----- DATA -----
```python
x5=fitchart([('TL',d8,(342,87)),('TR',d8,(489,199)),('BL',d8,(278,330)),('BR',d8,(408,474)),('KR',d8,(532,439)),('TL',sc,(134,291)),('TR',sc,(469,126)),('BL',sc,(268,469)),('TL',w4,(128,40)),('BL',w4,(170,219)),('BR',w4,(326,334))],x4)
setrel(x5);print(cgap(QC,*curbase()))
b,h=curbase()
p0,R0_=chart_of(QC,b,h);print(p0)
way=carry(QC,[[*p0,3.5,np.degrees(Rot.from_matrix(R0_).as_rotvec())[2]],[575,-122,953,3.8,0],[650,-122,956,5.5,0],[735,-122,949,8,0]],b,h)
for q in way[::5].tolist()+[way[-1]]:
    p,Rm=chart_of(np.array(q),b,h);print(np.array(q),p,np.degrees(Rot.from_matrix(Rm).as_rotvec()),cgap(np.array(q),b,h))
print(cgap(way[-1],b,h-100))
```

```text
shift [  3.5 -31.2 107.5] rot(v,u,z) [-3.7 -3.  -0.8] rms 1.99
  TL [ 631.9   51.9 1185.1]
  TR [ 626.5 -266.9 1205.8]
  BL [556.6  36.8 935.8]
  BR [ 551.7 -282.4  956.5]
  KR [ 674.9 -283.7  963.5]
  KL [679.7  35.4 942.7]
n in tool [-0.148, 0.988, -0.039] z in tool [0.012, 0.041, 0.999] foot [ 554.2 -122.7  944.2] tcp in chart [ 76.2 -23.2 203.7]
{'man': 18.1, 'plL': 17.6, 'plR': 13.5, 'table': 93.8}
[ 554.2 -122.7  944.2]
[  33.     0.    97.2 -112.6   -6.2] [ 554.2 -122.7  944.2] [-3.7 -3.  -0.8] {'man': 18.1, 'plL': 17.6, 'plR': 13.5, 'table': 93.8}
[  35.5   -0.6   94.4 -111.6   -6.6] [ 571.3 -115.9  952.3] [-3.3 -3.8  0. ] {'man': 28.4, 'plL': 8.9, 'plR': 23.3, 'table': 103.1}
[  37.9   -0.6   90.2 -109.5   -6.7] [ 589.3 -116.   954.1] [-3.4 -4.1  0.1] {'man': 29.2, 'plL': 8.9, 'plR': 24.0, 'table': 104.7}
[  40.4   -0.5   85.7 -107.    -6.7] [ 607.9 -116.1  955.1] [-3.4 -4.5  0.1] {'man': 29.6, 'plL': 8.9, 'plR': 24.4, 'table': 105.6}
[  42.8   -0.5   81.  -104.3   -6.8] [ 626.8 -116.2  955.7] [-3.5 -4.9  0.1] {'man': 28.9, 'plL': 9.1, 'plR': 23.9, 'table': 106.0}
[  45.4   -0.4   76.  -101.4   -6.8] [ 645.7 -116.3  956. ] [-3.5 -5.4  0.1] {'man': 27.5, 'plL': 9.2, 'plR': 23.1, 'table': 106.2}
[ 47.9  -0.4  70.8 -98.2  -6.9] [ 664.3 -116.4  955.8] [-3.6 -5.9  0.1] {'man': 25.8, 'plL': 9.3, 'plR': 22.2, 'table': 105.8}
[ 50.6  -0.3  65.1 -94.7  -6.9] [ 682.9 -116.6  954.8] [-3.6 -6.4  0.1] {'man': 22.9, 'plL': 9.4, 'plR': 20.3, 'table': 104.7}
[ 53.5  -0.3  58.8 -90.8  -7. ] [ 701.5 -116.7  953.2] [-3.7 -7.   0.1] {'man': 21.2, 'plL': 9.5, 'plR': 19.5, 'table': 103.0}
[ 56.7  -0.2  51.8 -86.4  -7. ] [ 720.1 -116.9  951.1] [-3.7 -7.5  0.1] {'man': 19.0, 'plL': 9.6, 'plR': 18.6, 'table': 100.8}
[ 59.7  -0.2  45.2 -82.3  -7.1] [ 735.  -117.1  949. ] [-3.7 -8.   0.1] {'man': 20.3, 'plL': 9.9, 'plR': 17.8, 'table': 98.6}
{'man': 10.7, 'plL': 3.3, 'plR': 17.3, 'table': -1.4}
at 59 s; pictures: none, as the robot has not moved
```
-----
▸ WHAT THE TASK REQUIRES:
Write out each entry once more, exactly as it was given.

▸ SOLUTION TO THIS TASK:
```python
x5=fitchart([('TL',d8,(342,87)),('TR',d8,(489,199)),('BL',d8,(278,330)),('BR',d8,(408,474)),('KR',d8,(532,439)),('TL',sc,(134,291)),('TR',sc,(469,126)),('BL',sc,(268,469)),('TL',w4,(128,40)),('BL',w4,(170,219)),('BR',w4,(326,334))],x4)
setrel(x5);print(cgap(QC,*curbase()))
b,h=curbase()
p0,R0_=chart_of(QC,b,h);print(p0)
way=carry(QC,[[*p0,3.5,np.degrees(Rot.from_matrix(R0_).as_rotvec())[2]],[575,-122,953,3.8,0],[650,-122,956,5.5,0],[735,-122,949,8,0]],b,h)
for q in way[::5].tolist()+[way[-1]]:
    p,Rm=chart_of(np.array(q),b,h);print(np.array(q),p,np.degrees(Rot.from_matrix(Rm).as_rotvec()),cgap(np.array(q),b,h))
print(cgap(way[-1],b,h-100))
```

```text
shift [  3.5 -31.2 107.5] rot(v,u,z) [-3.7 -3.  -0.8] rms 1.99
  TL [ 631.9   51.9 1185.1]
  TR [ 626.5 -266.9 1205.8]
  BL [556.6  36.8 935.8]
  BR [ 551.7 -282.4  956.5]
  KR [ 674.9 -283.7  963.5]
  KL [679.7  35.4 942.7]
n in tool [-0.148, 0.988, -0.039] z in tool [0.012, 0.041, 0.999] foot [ 554.2 -122.7  944.2] tcp in chart [ 76.2 -23.2 203.7]
{'man': 18.1, 'plL': 17.6, 'plR': 13.5, 'table': 93.8}
[ 554.2 -122.7  944.2]
[  33.     0.    97.2 -112.6   -6.2] [ 554.2 -122.7  944.2] [-3.7 -3.  -0.8] {'man': 18.1, 'plL': 17.6, 'plR': 13.5, 'table': 93.8}
[  35.5   -0.6   94.4 -111.6   -6.6] [ 571.3 -115.9  952.3] [-3.3 -3.8  0. ] {'man': 28.4, 'plL': 8.9, 'plR': 23.3, 'table': 103.1}
[  37.9   -0.6   90.2 -109.5   -6.7] [ 589.3 -116.   954.1] [-3.4 -4.1  0.1] {'man': 29.2, 'plL': 8.9, 'plR': 24.0, 'table': 104.7}
[  40.4   -0.5   85.7 -107.    -6.7] [ 607.9 -116.1  955.1] [-3.4 -4.5  0.1] {'man': 29.6, 'plL': 8.9, 'plR': 24.4, 'table': 105.6}
[  42.8   -0.5   81.  -104.3   -6.8] [ 626.8 -116.2  955.7] [-3.5 -4.9  0.1] {'man': 28.9, 'plL': 9.1, 'plR': 23.9, 'table': 106.0}
[  45.4   -0.4   76.  -101.4   -6.8] [ 645.7 -116.3  956. ] [-3.5 -5.4  0.1] {'man': 27.5, 'plL': 9.2, 'plR': 23.1, 'table': 106.2}
[ 47.9  -0.4  70.8 -98.2  -6.9] [ 664.3 -116.4  955.8] [-3.6 -5.9  0.1] {'man': 25.8, 'plL': 9.3, 'plR': 22.2, 'table': 105.8}
[ 50.6  -0.3  65.1 -94.7  -6.9] [ 682.9 -116.6  954.8] [-3.6 -6.4  0.1] {'man': 22.9, 'plL': 9.4, 'plR': 20.3, 'table': 104.7}
[ 53.5  -0.3  58.8 -90.8  -7. ] [ 701.5 -116.7  953.2] [-3.7 -7.   0.1] {'man': 21.2, 'plL': 9.5, 'plR': 19.5, 'table': 103.0}
[ 56.7  -0.2  51.8 -86.4  -7. ] [ 720.1 -116.9  951.1] [-3.7 -7.5  0.1] {'man': 19.0, 'plL': 9.6, 'plR': 18.6, 'table': 100.8}
[ 59.7  -0.2  45.2 -82.3  -7.1] [ 735.  -117.1  949. ] [-3.7 -8.   0.1] {'man': 20.3, 'plL': 9.9, 'plR': 17.8, 'table': 98.6}
{'man': 10.7, 'plL': 3.3, 'plR': 17.3, 'table': -1.4}
at 59 s; pictures: none, as the robot has not moved
```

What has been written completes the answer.